Отец поехал со мной в Москву, мы остановились на Плющихе, где жила в коммуналке тётя Клава, вдова Фёдора Шинкевича, сына деда Андрея, с которым отец когда-то уехал в Подмосковье на заработки. Я её хорошо знал: каждое лето она приезжала к деду, привозила «на откорм» сына Юру, с которым мы подружились. Тётя Клава была замечательной портнихой и за лето одевала всех детей в деревне в вельветовые «толстовки» и шорты, зарабатывая, чтобы прожить нелёгкую зиму в Москве.
Это было летом 1956-го. Новое здание МГУ было открыто три года назад и произвело на меня, деревенского парня, совершенно неизгладимое впечатление: высота, колонны, громадные вестибюли, Музей землеведения, несколько библиотечных залов, магазины, две громадные студенческие столовые… На столах – бесплатный хлеб, салат из свежей капусты, а годом позже давали и по полтарелки бесплатного супа, правда, без мяса. Везде запах свежей стройки, в роскошных туалетах с невиданными белоснежными унитазами – дивный аромат импортных отдушек. Я уже не говорю о дворцах-общежитиях, которые нам удалось посмотреть. Тем не менее уже сейчас вспоминаю, что этот дворец науки я тогда воспринял без особого восхищения: Москва есть Москва, а какой ещё университет может быть в таком потрясающем городе? А может, ещё и потому, что я был озабочен реализацией своей мечты – учиться именно здесь, а потому ни о чём другом не задумывался.
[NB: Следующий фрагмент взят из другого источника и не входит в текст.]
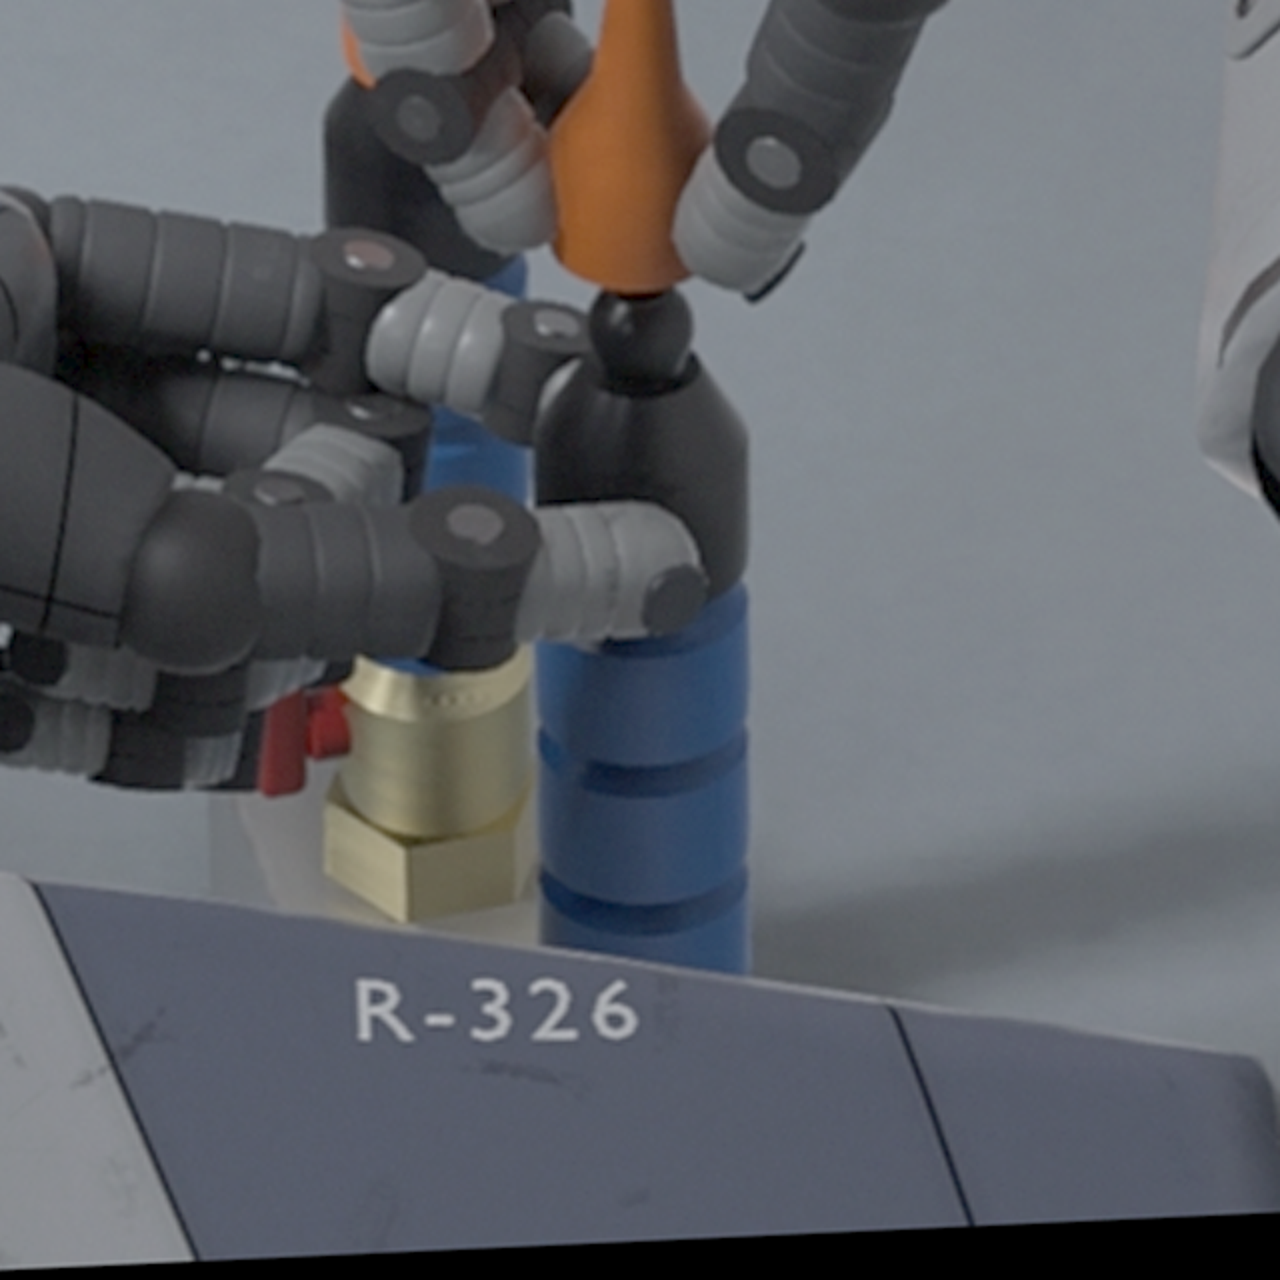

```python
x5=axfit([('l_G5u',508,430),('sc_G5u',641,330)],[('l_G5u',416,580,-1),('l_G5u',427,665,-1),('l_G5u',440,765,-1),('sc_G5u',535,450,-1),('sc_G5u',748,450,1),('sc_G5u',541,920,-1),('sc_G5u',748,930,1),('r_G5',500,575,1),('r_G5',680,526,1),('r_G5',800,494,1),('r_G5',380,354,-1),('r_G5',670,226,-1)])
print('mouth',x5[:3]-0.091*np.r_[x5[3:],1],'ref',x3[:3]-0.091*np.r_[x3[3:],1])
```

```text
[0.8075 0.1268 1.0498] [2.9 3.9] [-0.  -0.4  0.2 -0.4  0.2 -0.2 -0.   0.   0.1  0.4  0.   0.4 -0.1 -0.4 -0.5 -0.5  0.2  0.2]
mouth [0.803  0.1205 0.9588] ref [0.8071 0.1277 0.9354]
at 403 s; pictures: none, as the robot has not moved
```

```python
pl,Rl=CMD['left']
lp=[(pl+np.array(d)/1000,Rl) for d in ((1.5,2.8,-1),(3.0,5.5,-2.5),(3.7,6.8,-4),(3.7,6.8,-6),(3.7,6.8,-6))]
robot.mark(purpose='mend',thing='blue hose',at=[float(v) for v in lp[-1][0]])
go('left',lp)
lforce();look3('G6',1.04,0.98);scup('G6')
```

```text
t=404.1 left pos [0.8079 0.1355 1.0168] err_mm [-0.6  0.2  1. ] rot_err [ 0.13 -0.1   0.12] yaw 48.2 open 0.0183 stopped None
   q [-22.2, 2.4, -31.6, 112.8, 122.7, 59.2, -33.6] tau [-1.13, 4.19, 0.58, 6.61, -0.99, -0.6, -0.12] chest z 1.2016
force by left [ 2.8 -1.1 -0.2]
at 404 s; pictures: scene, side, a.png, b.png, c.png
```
Мне и в голову не приходило, что этот небоскрёб построен в столице страны, ещё совсем недавно пережившей самую ужасную и разорительную войну, потерявшей миллионы жизней. Как это удалось сделать спустя лишь восемь лет после Победы? Задумался я об этом много позже, будучи уже зрелым человеком, с гордостью вспомнившим об учёбе в самом престижном вузе страны. Знаю, что у наших записных критиканов всего советского есть давно готовый ответ на этот вопрос: Сталин, дескать, использовал дармовой рабский труд пленных немцев и заключённых, строил дворцы и отстраивал города за счёт бедствующих деревень… И всё же, всё же, всё же, как сказал поэт. Нужны были ещё высокопрофессиональные архитекторы, инженеры, металлические конструкции и другие новые строительные материалы, производство которых нужно было создавать заново, новые технологии, да и ещё много чего.
Другое дело – поддерживать этот дворец в идеальном состоянии на протяжении многих лет, своевременно, как в авиации, проводить так называемые регламентные работы на почти новых самолётах, которые в профилактическом ремонте вроде бы и не нуждаются. Четверть века спустя я привёз поступать на геофак МГУ свою дочь Юлию. Снаружи здание выглядело как новенькое, внутри же всё обшарпано, давно просили обновления интерьеры аудиторий и мебель. Такое же грустное впечатление было и от некогда комфортных блоков в общежитии, – лучше бы и не заглядывал сюда.
При первом же моём свидании с МГУ мне никак не верилось, что этот великолепный дворец науки каким-то образом может совместиться со мной, стеснительным деревенским тётюхой, краснеющим при обращении к нему с любым вопросом.
Отец же, вроде бы немало повидавший, в том числе и не раз бывавший в Москве, восхищённо цокал и качал головой, а под конец первого экскурсионного дня сказал с нескрываемым сомнением в голосе:
– Дай же Бог нашему телёнку да волка съесть!
Подразумевалось, конечно, что телёнок – это я, а в какой-то мере и он сам, волк же – невероятная удача для меня в виде поступления в Московский государственный университет.
Предъявив вместо паспорта справку – паспорта выпускникам сельских школ выдавали лишь при зачислении в вуз, чтобы не сбегали из деревни, – мы благополучно сдали документы в приёмную комиссию. Отец, помню, стоял в стороне, требуя от меня самостоятельности. А ещё помню, как умиляли членов приёмной комиссии имя-отчество абитуриента – Эдуард, видите ли, Лукич, да ещё и Говорушко, а также твёрдое белорусское «р» – «бяры дыравую трапку».